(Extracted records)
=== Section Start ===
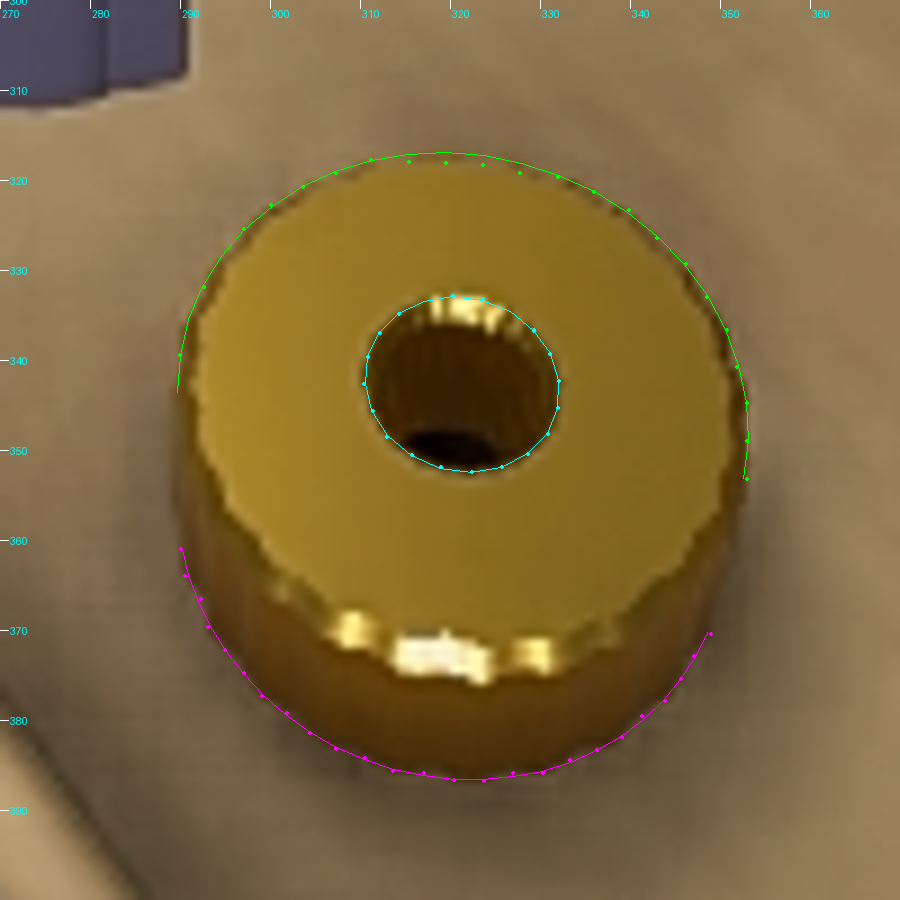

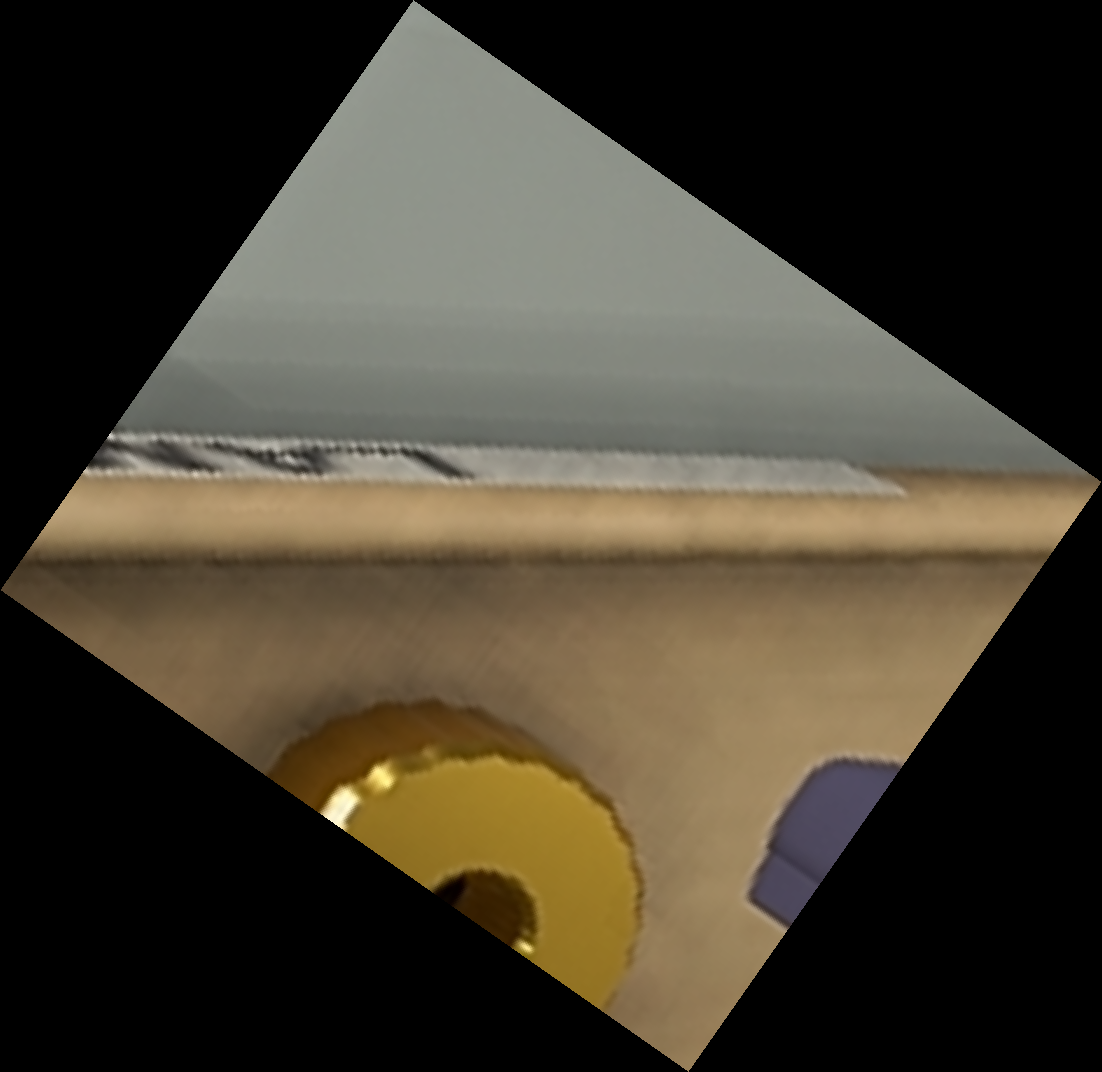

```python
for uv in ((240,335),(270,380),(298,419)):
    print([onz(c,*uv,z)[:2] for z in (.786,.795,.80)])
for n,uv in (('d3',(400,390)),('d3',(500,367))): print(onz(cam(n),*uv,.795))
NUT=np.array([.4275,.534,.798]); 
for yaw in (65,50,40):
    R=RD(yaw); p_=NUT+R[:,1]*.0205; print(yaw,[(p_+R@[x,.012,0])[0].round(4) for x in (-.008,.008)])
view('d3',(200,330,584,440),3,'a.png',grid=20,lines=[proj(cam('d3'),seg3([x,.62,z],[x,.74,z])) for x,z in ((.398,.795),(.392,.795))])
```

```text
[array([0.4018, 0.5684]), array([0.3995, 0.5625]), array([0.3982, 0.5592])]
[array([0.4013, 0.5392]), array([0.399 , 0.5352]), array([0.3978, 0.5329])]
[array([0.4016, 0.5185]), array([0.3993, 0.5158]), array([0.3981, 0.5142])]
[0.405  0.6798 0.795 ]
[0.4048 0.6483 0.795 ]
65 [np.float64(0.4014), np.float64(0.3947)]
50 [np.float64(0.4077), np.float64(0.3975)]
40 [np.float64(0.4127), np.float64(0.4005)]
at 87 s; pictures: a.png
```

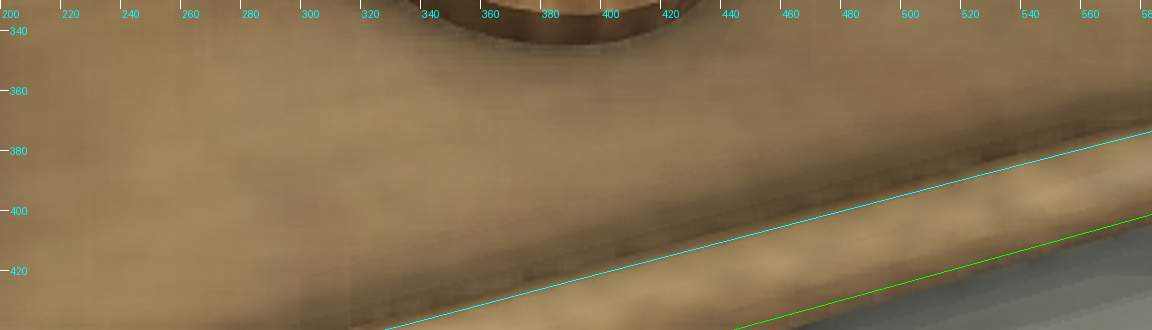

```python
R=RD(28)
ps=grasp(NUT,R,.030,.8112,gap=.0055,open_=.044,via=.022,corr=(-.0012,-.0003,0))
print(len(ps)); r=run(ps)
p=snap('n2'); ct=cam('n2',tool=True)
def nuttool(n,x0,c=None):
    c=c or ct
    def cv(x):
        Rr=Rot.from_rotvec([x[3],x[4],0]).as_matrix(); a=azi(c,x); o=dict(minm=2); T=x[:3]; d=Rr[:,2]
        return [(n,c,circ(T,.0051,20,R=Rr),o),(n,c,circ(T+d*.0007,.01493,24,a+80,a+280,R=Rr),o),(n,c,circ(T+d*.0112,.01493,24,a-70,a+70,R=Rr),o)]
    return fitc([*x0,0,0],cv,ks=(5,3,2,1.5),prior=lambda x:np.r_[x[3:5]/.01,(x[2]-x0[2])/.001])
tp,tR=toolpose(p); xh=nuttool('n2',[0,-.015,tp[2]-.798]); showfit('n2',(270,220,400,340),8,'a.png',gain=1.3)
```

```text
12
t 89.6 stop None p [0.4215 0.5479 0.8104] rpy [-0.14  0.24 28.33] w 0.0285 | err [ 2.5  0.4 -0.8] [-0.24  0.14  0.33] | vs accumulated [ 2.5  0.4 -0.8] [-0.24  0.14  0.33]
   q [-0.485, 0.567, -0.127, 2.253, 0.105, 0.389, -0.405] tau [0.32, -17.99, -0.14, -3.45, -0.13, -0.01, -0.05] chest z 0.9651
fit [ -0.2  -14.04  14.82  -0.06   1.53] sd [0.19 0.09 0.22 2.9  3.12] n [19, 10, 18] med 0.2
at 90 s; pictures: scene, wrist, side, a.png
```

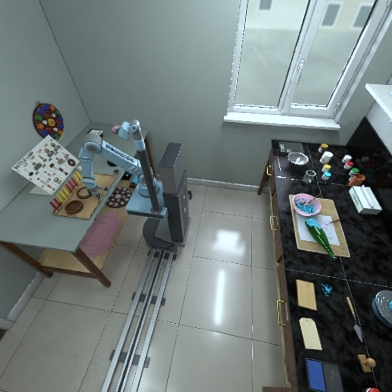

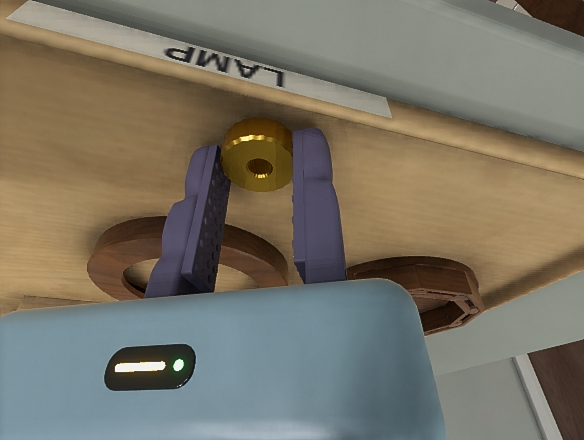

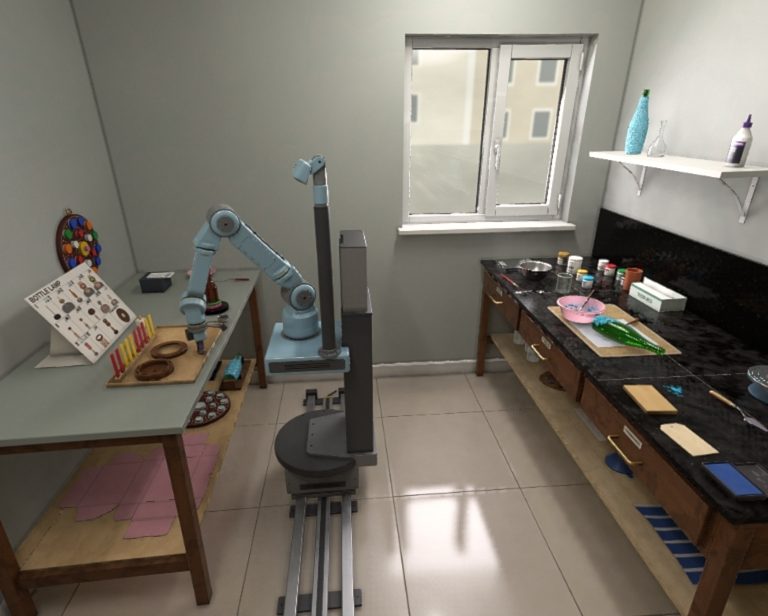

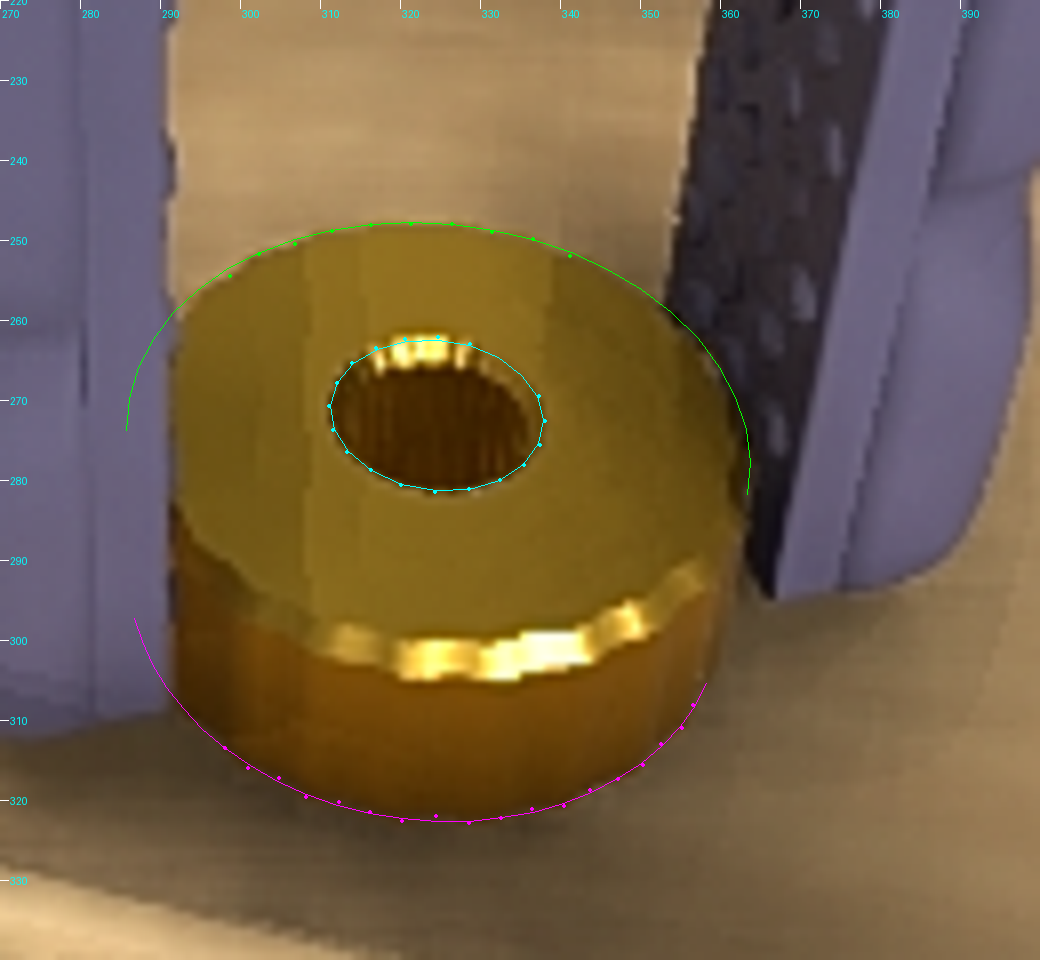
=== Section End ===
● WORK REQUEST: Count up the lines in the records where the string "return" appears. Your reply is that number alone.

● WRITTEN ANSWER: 2